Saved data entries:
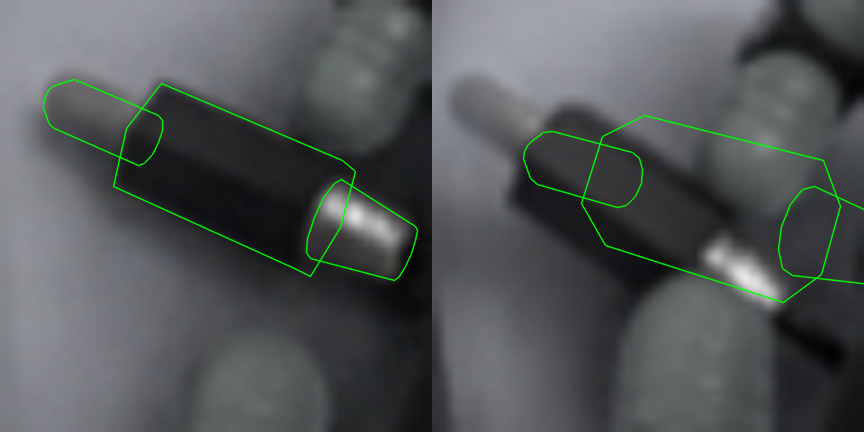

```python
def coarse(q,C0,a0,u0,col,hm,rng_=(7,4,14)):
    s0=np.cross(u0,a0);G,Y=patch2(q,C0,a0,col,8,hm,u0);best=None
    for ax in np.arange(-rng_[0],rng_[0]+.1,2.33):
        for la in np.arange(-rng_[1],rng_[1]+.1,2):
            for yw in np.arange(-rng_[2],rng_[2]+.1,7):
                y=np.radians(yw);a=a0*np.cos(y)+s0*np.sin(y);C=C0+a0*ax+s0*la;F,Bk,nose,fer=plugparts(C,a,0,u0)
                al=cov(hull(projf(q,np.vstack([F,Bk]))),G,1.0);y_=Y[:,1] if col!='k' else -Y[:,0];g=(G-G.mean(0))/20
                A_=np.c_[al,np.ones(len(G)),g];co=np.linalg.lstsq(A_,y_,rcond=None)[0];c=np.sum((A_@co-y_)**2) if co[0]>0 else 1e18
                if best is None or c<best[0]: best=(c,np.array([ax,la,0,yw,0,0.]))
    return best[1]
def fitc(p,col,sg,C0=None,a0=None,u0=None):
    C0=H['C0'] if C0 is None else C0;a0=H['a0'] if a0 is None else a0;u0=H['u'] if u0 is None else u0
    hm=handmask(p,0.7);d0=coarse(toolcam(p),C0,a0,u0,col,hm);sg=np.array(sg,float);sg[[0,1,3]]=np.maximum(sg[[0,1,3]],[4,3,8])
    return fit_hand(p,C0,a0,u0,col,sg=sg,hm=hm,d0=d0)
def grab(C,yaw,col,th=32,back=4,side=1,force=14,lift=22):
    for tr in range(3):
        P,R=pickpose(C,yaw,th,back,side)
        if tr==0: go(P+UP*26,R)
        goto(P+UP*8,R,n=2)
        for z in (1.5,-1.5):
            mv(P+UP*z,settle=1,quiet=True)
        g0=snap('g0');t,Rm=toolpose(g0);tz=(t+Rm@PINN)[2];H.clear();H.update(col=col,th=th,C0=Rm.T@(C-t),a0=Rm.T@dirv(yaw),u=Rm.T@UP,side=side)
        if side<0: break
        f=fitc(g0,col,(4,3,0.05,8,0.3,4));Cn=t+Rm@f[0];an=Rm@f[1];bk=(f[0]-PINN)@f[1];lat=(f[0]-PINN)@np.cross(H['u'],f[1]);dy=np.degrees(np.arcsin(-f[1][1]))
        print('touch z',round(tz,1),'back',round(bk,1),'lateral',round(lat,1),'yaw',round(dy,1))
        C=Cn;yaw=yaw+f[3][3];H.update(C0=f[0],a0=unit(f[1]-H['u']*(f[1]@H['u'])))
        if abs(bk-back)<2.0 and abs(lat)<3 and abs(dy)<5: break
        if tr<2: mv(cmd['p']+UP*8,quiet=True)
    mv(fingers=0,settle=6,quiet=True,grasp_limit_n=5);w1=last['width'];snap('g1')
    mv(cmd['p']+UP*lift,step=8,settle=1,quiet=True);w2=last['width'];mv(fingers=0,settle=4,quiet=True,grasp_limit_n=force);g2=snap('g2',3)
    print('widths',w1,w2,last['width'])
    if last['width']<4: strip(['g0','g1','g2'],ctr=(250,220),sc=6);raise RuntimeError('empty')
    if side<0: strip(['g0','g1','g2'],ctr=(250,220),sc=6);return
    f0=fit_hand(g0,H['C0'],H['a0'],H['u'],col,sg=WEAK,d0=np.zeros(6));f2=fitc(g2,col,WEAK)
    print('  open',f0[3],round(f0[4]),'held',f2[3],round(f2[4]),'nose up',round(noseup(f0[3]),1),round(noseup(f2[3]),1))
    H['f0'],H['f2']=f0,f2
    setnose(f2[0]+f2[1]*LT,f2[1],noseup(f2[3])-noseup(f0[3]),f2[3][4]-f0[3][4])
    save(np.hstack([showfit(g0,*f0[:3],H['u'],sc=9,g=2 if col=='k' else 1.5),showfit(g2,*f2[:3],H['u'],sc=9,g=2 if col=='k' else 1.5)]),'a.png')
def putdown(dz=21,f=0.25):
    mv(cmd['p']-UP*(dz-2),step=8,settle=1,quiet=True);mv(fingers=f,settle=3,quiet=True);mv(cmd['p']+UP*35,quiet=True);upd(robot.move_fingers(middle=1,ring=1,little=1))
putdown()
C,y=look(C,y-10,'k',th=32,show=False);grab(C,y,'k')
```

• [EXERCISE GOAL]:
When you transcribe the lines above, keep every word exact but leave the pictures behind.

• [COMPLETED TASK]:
```python
def coarse(q,C0,a0,u0,col,hm,rng_=(7,4,14)):
    s0=np.cross(u0,a0);G,Y=patch2(q,C0,a0,col,8,hm,u0);best=None
    for ax in np.arange(-rng_[0],rng_[0]+.1,2.33):
        for la in np.arange(-rng_[1],rng_[1]+.1,2):
            for yw in np.arange(-rng_[2],rng_[2]+.1,7):
                y=np.radians(yw);a=a0*np.cos(y)+s0*np.sin(y);C=C0+a0*ax+s0*la;F,Bk,nose,fer=plugparts(C,a,0,u0)
                al=cov(hull(projf(q,np.vstack([F,Bk]))),G,1.0);y_=Y[:,1] if col!='k' else -Y[:,0];g=(G-G.mean(0))/20
                A_=np.c_[al,np.ones(len(G)),g];co=np.linalg.lstsq(A_,y_,rcond=None)[0];c=np.sum((A_@co-y_)**2) if co[0]>0 else 1e18
                if best is None or c<best[0]: best=(c,np.array([ax,la,0,yw,0,0.]))
    return best[1]
def fitc(p,col,sg,C0=None,a0=None,u0=None):
    C0=H['C0'] if C0 is None else C0;a0=H['a0'] if a0 is None else a0;u0=H['u'] if u0 is None else u0
    hm=handmask(p,0.7);d0=coarse(toolcam(p),C0,a0,u0,col,hm);sg=np.array(sg,float);sg[[0,1,3]]=np.maximum(sg[[0,1,3]],[4,3,8])
    return fit_hand(p,C0,a0,u0,col,sg=sg,hm=hm,d0=d0)
def grab(C,yaw,col,th=32,back=4,side=1,force=14,lift=22):
    for tr in range(3):
        P,R=pickpose(C,yaw,th,back,side)
        if tr==0: go(P+UP*26,R)
        goto(P+UP*8,R,n=2)
        for z in (1.5,-1.5):
            mv(P+UP*z,settle=1,quiet=True)
        g0=snap('g0');t,Rm=toolpose(g0);tz=(t+Rm@PINN)[2];H.clear();H.update(col=col,th=th,C0=Rm.T@(C-t),a0=Rm.T@dirv(yaw),u=Rm.T@UP,side=side)
        if side<0: break
        f=fitc(g0,col,(4,3,0.05,8,0.3,4));Cn=t+Rm@f[0];an=Rm@f[1];bk=(f[0]-PINN)@f[1];lat=(f[0]-PINN)@np.cross(H['u'],f[1]);dy=np.degrees(np.arcsin(-f[1][1]))
        print('touch z',round(tz,1),'back',round(bk,1),'lateral',round(lat,1),'yaw',round(dy,1))
        C=Cn;yaw=yaw+f[3][3];H.update(C0=f[0],a0=unit(f[1]-H['u']*(f[1]@H['u'])))
        if abs(bk-back)<2.0 and abs(lat)<3 and abs(dy)<5: break
        if tr<2: mv(cmd['p']+UP*8,quiet=True)
    mv(fingers=0,settle=6,quiet=True,grasp_limit_n=5);w1=last['width'];snap('g1')
    mv(cmd['p']+UP*lift,step=8,settle=1,quiet=True);w2=last['width'];mv(fingers=0,settle=4,quiet=True,grasp_limit_n=force);g2=snap('g2',3)
    print('widths',w1,w2,last['width'])
    if last['width']<4: strip(['g0','g1','g2'],ctr=(250,220),sc=6);raise RuntimeError('empty')
    if side<0: strip(['g0','g1','g2'],ctr=(250,220),sc=6);return
    f0=fit_hand(g0,H['C0'],H['a0'],H['u'],col,sg=WEAK,d0=np.zeros(6));f2=fitc(g2,col,WEAK)
    print('  open',f0[3],round(f0[4]),'held',f2[3],round(f2[4]),'nose up',round(noseup(f0[3]),1),round(noseup(f2[3]),1))
    H['f0'],H['f2']=f0,f2
    setnose(f2[0]+f2[1]*LT,f2[1],noseup(f2[3])-noseup(f0[3]),f2[3][4]-f0[3][4])
    save(np.hstack([showfit(g0,*f0[:3],H['u'],sc=9,g=2 if col=='k' else 1.5),showfit(g2,*f2[:3],H['u'],sc=9,g=2 if col=='k' else 1.5)]),'a.png')
def putdown(dz=21,f=0.25):
    mv(cmd['p']-UP*(dz-2),step=8,settle=1,quiet=True);mv(fingers=f,settle=3,quiet=True);mv(cmd['p']+UP*35,quiet=True);upd(robot.move_fingers(middle=1,ring=1,little=1))
putdown()
C,y=look(C,y-10,'k',th=32,show=False);grab(C,y,'k')
```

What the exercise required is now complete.